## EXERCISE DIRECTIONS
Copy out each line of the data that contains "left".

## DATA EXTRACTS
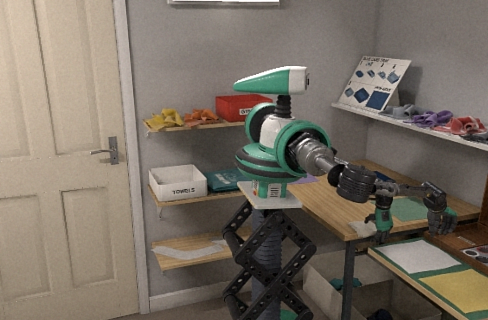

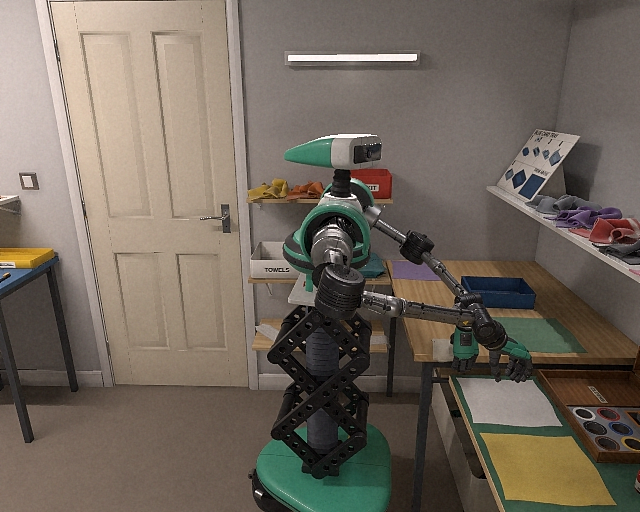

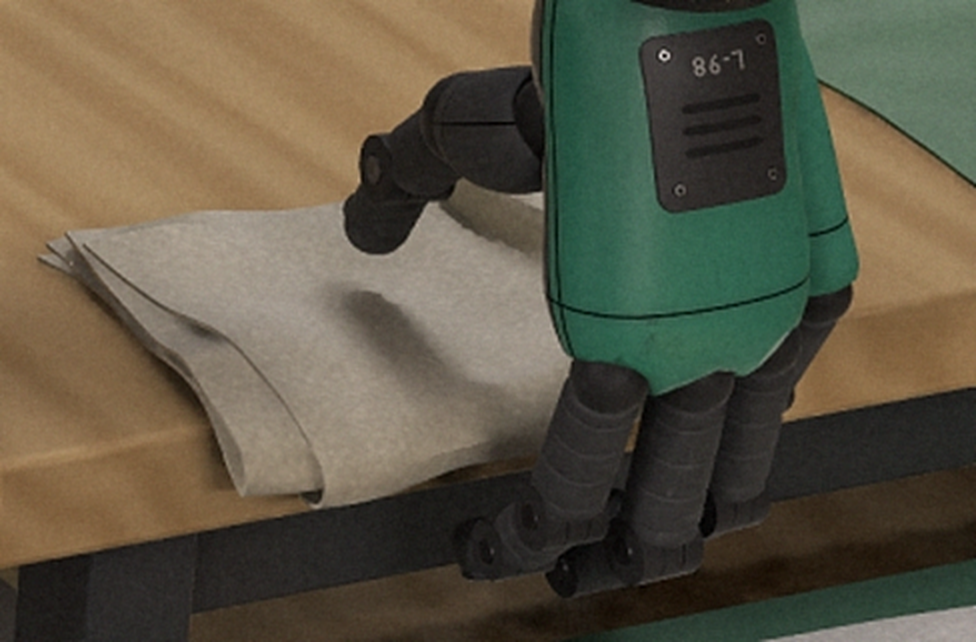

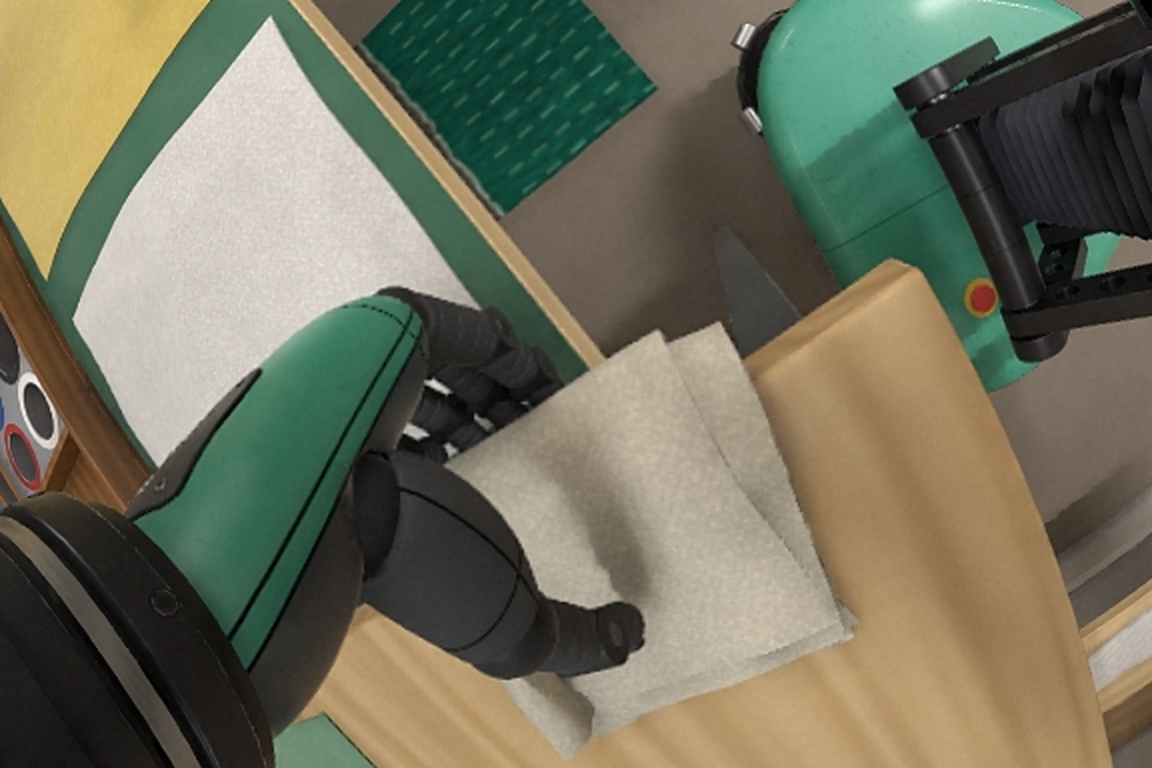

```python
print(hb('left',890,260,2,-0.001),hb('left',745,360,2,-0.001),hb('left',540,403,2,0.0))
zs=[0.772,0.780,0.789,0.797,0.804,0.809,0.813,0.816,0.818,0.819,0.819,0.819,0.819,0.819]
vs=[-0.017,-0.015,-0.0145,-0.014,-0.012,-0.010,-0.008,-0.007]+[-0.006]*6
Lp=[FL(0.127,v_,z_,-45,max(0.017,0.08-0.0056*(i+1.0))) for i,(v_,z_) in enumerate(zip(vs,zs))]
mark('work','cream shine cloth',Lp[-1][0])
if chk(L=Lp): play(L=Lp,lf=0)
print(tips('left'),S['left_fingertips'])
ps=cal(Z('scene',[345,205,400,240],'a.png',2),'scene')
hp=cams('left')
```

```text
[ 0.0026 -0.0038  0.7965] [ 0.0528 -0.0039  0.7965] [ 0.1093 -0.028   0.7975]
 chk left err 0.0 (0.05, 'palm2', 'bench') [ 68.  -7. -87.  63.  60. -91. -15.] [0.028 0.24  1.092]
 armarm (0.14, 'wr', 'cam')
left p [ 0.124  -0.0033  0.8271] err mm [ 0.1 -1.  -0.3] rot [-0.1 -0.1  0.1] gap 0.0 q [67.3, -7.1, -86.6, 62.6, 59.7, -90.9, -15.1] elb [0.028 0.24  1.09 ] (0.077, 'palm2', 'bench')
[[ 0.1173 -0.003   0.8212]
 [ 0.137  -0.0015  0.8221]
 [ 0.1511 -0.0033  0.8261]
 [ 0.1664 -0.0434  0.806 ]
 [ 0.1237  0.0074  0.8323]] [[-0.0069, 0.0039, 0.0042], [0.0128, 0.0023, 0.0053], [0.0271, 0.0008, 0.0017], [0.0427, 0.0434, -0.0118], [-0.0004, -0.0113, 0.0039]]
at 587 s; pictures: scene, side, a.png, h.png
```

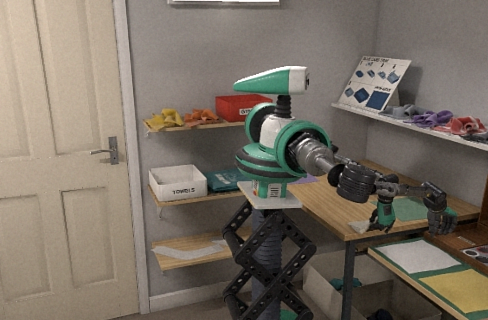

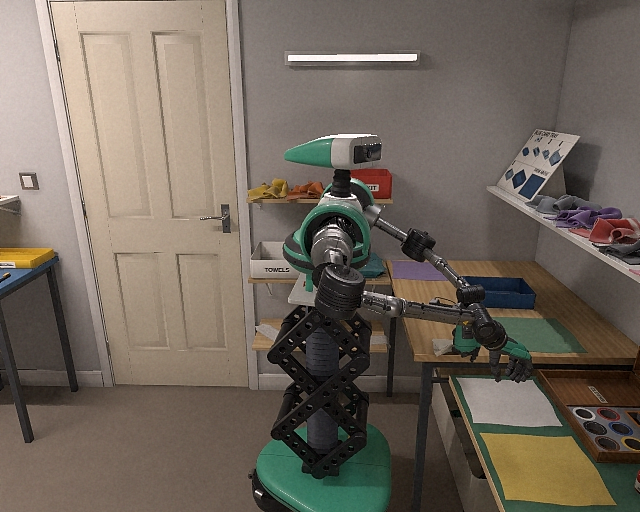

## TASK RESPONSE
print(hb('left',890,260,2,-0.001),hb('left',745,360,2,-0.001),hb('left',540,403,2,0.0))
print(tips('left'),S['left_fingertips'])
hp=cams('left')
 chk left err 0.0 (0.05, 'palm2', 'bench') [ 68.  -7. -87.  63.  60. -91. -15.] [0.028 0.24  1.092]
left p [ 0.124  -0.0033  0.8271] err mm [ 0.1 -1.  -0.3] rot [-0.1 -0.1  0.1] gap 0.0 q [67.3, -7.1, -86.6, 62.6, 59.7, -90.9, -15.1] elb [0.028 0.24  1.09 ] (0.077, 'palm2', 'bench')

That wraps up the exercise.